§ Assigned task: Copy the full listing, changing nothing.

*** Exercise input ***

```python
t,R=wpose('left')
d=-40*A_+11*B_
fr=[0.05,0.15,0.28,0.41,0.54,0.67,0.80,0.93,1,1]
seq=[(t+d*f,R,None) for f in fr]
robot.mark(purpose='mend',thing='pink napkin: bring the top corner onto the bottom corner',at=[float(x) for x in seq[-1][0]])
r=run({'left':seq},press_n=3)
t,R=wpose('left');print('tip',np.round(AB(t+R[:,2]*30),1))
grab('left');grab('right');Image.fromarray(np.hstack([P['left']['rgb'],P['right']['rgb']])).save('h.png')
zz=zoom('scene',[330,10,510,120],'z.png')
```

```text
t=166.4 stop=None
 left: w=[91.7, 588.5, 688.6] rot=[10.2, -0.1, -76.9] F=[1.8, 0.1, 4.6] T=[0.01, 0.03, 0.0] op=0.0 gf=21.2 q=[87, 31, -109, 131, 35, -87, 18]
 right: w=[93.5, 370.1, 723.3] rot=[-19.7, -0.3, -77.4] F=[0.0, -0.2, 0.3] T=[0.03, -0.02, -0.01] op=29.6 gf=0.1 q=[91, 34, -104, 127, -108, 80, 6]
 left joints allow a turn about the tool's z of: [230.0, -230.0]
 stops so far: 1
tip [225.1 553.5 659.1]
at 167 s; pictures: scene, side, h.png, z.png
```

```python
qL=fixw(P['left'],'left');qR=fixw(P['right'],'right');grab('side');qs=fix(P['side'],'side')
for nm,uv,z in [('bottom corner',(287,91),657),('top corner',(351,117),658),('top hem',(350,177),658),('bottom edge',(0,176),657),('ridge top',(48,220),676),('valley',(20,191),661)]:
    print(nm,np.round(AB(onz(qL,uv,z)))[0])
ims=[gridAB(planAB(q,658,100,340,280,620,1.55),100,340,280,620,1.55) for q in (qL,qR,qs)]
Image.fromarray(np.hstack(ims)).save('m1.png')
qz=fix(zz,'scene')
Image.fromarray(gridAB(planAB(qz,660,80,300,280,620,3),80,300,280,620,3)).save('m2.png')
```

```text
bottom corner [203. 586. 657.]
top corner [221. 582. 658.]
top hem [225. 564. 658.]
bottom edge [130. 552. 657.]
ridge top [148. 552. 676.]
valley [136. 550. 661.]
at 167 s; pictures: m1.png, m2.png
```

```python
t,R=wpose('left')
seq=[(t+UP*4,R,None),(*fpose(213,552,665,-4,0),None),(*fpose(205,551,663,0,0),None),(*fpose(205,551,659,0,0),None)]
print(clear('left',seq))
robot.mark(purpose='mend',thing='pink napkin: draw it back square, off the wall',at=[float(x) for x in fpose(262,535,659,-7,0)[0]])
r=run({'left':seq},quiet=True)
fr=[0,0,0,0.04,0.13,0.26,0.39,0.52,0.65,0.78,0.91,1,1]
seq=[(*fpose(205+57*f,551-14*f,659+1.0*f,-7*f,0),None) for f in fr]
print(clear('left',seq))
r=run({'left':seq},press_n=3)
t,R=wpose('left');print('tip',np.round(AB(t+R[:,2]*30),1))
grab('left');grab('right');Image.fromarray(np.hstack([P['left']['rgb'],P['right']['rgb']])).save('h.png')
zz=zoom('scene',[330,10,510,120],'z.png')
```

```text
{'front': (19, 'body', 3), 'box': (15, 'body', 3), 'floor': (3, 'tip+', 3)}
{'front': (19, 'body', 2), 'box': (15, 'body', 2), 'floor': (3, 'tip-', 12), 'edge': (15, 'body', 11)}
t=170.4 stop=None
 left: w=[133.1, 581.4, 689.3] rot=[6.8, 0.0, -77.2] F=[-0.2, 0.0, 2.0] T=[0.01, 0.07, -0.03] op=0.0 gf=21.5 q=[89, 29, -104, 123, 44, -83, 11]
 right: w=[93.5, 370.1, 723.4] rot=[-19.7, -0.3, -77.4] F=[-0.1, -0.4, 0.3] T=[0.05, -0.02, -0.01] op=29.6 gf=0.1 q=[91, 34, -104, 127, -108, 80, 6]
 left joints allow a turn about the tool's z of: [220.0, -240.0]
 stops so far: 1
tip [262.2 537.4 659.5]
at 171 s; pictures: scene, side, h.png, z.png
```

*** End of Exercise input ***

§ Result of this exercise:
```python
t,R=wpose('left')
d=-40*A_+11*B_
fr=[0.05,0.15,0.28,0.41,0.54,0.67,0.80,0.93,1,1]
seq=[(t+d*f,R,None) for f in fr]
robot.mark(purpose='mend',thing='pink napkin: bring the top corner onto the bottom corner',at=[float(x) for x in seq[-1][0]])
r=run({'left':seq},press_n=3)
t,R=wpose('left');print('tip',np.round(AB(t+R[:,2]*30),1))
grab('left');grab('right');Image.fromarray(np.hstack([P['left']['rgb'],P['right']['rgb']])).save('h.png')
zz=zoom('scene',[330,10,510,120],'z.png')
```

```text
t=166.4 stop=None
 left: w=[91.7, 588.5, 688.6] rot=[10.2, -0.1, -76.9] F=[1.8, 0.1, 4.6] T=[0.01, 0.03, 0.0] op=0.0 gf=21.2 q=[87, 31, -109, 131, 35, -87, 18]
 right: w=[93.5, 370.1, 723.3] rot=[-19.7, -0.3, -77.4] F=[0.0, -0.2, 0.3] T=[0.03, -0.02, -0.01] op=29.6 gf=0.1 q=[91, 34, -104, 127, -108, 80, 6]
 left joints allow a turn about the tool's z of: [230.0, -230.0]
 stops so far: 1
tip [225.1 553.5 659.1]
at 167 s; pictures: scene, side, h.png, z.png
```

```python
qL=fixw(P['left'],'left');qR=fixw(P['right'],'right');grab('side');qs=fix(P['side'],'side')
for nm,uv,z in [('bottom corner',(287,91),657),('top corner',(351,117),658),('top hem',(350,177),658),('bottom edge',(0,176),657),('ridge top',(48,220),676),('valley',(20,191),661)]:
    print(nm,np.round(AB(onz(qL,uv,z)))[0])
ims=[gridAB(planAB(q,658,100,340,280,620,1.55),100,340,280,620,1.55) for q in (qL,qR,qs)]
Image.fromarray(np.hstack(ims)).save('m1.png')
qz=fix(zz,'scene')
Image.fromarray(gridAB(planAB(qz,660,80,300,280,620,3),80,300,280,620,3)).save('m2.png')
```

```text
bottom corner [203. 586. 657.]
top corner [221. 582. 658.]
top hem [225. 564. 658.]
bottom edge [130. 552. 657.]
ridge top [148. 552. 676.]
valley [136. 550. 661.]
at 167 s; pictures: m1.png, m2.png
```

```python
t,R=wpose('left')
seq=[(t+UP*4,R,None),(*fpose(213,552,665,-4,0),None),(*fpose(205,551,663,0,0),None),(*fpose(205,551,659,0,0),None)]
print(clear('left',seq))
robot.mark(purpose='mend',thing='pink napkin: draw it back square, off the wall',at=[float(x) for x in fpose(262,535,659,-7,0)[0]])
r=run({'left':seq},quiet=True)
fr=[0,0,0,0.04,0.13,0.26,0.39,0.52,0.65,0.78,0.91,1,1]
seq=[(*fpose(205+57*f,551-14*f,659+1.0*f,-7*f,0),None) for f in fr]
print(clear('left',seq))
r=run({'left':seq},press_n=3)
t,R=wpose('left');print('tip',np.round(AB(t+R[:,2]*30),1))
grab('left');grab('right');Image.fromarray(np.hstack([P['left']['rgb'],P['right']['rgb']])).save('h.png')
zz=zoom('scene',[330,10,510,120],'z.png')
```

```text
{'front': (19, 'body', 3), 'box': (15, 'body', 3), 'floor': (3, 'tip+', 3)}
{'front': (19, 'body', 2), 'box': (15, 'body', 2), 'floor': (3, 'tip-', 12), 'edge': (15, 'body', 11)}
t=170.4 stop=None
 left: w=[133.1, 581.4, 689.3] rot=[6.8, 0.0, -77.2] F=[-0.2, 0.0, 2.0] T=[0.01, 0.07, -0.03] op=0.0 gf=21.5 q=[89, 29, -104, 123, 44, -83, 11]
 right: w=[93.5, 370.1, 723.4] rot=[-19.7, -0.3, -77.4] F=[-0.1, -0.4, 0.3] T=[0.05, -0.02, -0.01] op=29.6 gf=0.1 q=[91, 34, -104, 127, -108, 80, 6]
 left joints allow a turn about the tool's z of: [220.0, -240.0]
 stops so far: 1
tip [262.2 537.4 659.5]
at 171 s; pictures: scene, side, h.png, z.png
```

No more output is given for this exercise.